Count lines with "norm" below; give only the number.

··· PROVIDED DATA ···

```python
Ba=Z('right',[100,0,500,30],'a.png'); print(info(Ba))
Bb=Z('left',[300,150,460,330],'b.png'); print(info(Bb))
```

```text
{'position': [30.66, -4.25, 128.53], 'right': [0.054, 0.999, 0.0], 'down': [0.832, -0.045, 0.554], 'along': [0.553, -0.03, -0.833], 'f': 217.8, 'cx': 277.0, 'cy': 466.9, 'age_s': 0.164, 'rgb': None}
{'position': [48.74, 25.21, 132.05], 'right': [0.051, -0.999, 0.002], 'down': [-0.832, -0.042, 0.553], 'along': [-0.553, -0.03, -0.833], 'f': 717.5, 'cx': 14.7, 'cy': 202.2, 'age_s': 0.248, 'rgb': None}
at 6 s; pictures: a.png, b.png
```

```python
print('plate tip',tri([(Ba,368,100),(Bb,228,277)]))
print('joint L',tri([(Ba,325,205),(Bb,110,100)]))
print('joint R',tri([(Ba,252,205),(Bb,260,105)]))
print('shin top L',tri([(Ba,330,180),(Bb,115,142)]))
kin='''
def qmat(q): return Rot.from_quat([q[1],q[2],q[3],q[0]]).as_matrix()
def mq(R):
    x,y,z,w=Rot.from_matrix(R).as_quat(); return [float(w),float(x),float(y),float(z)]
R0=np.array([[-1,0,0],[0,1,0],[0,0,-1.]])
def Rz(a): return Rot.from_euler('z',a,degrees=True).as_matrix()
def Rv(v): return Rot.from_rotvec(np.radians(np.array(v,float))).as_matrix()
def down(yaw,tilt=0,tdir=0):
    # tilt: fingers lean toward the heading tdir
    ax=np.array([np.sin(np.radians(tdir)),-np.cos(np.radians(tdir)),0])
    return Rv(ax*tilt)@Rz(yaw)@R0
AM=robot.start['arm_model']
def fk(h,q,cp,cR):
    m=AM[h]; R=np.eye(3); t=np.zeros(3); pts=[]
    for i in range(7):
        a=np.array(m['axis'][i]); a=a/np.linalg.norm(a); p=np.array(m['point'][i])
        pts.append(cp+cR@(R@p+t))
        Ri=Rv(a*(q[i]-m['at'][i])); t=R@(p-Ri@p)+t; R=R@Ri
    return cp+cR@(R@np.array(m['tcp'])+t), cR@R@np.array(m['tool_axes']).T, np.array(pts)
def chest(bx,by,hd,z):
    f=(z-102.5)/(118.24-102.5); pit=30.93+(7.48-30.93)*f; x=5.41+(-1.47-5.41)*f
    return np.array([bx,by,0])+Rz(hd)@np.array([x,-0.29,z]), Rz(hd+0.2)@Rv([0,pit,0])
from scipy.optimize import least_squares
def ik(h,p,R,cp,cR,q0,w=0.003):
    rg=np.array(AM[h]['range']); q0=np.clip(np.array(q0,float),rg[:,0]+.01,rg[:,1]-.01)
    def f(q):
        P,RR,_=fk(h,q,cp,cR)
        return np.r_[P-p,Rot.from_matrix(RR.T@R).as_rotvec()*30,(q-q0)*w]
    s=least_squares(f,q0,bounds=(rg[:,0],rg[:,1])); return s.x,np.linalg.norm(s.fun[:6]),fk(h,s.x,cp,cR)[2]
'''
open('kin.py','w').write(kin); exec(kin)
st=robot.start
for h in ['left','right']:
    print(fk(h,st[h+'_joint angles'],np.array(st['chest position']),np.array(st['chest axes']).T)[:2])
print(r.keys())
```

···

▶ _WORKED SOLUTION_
2